FAQs

Donating life insurance as a charitable contribution can be a meaningful way to support causes, such as helping Bnei Torah whose incomes are below a certain threshold. To make this donation eligible for a tax deduction, there are several steps you can follow:

1. Choose the Right Charity:

You can donate to Home Safe Home, a registered 501(c)(3) organization, or any other qualified nonprofit. The charity must be recognized by the IRS as tax-exempt, ensuring that your donation is eligible for a deduction.

2. Donate an Existing Life Insurance Policy:

  • You can transfer ownership of an existing life insurance policy to the charity.
  • The charity becomes both the owner and beneficiary of the policy.
  • The premiums you’ve already paid can be tax-deductible, and if you continue to pay future premiums, those payments are also deductible.
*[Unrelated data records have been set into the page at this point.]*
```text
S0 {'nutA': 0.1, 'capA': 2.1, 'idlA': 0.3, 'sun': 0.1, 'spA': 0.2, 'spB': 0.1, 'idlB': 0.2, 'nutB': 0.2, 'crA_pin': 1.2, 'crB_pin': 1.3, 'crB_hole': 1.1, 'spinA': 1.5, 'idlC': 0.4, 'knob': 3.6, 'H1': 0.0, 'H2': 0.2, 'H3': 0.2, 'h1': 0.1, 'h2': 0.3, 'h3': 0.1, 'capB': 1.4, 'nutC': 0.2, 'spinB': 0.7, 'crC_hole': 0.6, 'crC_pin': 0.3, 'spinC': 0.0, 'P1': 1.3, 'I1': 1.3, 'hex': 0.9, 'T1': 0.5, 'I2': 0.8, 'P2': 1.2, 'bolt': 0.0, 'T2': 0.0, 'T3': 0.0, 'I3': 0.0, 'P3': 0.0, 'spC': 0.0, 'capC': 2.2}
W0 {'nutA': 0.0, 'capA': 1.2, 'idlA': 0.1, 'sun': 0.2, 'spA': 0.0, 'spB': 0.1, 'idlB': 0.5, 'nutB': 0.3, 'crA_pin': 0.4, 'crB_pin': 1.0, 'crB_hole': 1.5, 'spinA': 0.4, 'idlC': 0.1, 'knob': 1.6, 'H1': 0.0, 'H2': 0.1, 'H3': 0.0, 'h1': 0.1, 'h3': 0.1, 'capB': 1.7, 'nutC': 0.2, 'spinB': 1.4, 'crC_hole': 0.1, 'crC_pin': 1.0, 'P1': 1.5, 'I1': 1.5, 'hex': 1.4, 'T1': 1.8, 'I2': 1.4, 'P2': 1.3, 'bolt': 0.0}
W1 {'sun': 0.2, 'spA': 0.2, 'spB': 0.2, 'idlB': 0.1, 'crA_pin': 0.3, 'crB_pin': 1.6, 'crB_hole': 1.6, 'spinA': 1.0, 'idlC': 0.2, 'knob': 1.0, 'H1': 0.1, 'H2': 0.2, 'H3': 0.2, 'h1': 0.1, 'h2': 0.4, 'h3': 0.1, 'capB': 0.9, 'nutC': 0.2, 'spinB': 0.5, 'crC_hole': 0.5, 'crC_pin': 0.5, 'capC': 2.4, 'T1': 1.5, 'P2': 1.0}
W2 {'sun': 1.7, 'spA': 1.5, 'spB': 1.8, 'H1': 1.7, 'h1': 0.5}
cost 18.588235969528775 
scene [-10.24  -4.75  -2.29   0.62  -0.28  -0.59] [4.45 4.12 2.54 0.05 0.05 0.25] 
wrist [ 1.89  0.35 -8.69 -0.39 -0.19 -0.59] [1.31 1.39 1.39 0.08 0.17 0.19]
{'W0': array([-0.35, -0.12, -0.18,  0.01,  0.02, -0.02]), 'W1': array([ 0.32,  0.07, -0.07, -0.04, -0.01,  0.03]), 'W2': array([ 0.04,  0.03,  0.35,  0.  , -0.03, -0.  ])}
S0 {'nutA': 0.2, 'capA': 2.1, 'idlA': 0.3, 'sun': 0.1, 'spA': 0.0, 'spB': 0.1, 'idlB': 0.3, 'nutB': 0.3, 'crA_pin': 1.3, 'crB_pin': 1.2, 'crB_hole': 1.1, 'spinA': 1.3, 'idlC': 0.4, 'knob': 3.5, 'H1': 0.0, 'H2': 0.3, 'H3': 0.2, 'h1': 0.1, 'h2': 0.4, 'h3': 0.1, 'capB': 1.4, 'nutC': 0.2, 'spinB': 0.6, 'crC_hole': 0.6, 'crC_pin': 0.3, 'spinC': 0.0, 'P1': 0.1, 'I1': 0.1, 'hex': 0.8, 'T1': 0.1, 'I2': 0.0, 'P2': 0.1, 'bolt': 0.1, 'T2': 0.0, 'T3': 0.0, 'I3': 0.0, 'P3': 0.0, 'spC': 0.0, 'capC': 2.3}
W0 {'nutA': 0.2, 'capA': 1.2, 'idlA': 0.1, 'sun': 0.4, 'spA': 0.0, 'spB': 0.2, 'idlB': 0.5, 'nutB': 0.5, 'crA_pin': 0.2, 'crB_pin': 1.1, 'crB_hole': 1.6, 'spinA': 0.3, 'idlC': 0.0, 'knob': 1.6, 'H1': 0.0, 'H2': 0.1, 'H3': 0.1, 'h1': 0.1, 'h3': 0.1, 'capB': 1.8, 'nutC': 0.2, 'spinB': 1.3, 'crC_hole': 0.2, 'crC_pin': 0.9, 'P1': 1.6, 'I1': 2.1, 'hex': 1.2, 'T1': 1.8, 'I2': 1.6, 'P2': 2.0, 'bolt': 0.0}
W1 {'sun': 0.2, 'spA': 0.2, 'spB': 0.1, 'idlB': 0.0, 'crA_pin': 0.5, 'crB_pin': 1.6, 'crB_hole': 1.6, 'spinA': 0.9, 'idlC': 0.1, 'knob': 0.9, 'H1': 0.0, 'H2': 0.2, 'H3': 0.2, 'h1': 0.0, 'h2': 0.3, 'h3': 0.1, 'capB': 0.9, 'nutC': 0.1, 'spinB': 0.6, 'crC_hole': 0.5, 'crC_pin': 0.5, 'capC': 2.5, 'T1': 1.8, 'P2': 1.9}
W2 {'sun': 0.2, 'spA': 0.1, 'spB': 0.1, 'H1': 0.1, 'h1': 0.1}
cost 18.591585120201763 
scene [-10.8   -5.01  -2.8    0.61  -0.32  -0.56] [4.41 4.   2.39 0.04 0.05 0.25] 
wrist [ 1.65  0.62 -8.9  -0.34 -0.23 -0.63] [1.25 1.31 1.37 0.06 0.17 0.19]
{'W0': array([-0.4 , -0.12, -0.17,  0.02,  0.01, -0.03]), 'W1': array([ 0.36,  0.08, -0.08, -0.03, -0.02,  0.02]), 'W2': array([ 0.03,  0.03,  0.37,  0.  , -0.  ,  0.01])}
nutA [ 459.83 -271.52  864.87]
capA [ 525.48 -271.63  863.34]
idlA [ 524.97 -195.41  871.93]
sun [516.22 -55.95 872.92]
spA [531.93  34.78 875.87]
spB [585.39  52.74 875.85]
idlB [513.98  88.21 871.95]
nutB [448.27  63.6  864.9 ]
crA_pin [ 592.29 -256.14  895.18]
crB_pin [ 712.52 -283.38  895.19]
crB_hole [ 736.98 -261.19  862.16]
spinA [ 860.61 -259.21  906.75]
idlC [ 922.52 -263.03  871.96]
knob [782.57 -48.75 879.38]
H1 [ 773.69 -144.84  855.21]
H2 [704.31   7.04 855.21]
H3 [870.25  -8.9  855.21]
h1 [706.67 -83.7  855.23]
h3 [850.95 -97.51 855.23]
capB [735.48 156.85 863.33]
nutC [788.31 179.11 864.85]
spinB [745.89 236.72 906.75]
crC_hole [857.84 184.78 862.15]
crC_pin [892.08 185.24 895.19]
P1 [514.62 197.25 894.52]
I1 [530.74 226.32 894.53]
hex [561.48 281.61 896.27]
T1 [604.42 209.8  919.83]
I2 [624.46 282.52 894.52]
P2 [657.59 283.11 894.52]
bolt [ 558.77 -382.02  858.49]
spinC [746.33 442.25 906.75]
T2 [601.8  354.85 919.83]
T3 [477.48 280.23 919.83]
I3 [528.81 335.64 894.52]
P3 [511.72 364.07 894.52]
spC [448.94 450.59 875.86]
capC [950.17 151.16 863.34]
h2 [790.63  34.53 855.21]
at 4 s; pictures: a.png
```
3. Purchase a New Life Insurance Policy:

  • You can donate funds to the charity to purchase a new life insurance policy for eligible Bnei Torah (those who fall below the income threshold).
  • The charity must be the owner and beneficiary of the policy.
  • The premiums paid by the charity (using your donation) are not deductible by the charity, but your initial contribution is.

4. Designate the Charity as a Beneficiary:

  • Instead of transferring ownership, you can simply name the charity as the beneficiary of your policy.
  • This will not offer an immediate tax deduction, but it ensures that the charity receives the proceeds upon your passing.

5. Document the Donation:

To ensure the donation qualifies for a tax deduction:

  • Get a written acknowledgment from the charity confirming the donation.
  • You’ll also need to file Form 8283 if the donation’s value exceeds $5,000.

Consult with Legal and Tax Professionals:

To ensure everything is handled correctly, consult with a tax advisor or attorney who specializes in charitable donations and life insurance. They can help maximize your deductions and ensure compliance with IRS rules.